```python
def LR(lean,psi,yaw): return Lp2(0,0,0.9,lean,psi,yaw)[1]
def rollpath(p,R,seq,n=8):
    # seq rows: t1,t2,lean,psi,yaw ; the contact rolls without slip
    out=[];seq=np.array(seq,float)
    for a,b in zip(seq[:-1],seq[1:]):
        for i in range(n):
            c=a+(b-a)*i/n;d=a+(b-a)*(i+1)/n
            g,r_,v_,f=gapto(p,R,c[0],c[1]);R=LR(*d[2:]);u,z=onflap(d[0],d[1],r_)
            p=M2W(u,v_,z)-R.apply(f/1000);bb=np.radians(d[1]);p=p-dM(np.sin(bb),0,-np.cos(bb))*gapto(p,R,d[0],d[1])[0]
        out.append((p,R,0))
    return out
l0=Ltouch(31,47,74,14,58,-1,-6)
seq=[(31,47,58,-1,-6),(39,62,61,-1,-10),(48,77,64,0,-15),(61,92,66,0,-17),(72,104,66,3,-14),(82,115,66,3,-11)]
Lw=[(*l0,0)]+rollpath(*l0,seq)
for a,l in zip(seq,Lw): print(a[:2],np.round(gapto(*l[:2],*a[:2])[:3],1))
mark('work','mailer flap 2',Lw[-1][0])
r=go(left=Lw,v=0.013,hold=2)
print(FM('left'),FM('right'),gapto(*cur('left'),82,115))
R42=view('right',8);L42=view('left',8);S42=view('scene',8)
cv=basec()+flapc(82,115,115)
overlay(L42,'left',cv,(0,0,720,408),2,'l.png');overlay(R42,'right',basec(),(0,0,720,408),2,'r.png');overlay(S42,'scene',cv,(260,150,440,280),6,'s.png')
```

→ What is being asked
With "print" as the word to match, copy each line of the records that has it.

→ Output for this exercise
for a,l in zip(seq,Lw): print(a[:2],np.round(gapto(*l[:2],*a[:2])[:3],1))
print(FM('left'),FM('right'),gapto(*cur('left'),82,115))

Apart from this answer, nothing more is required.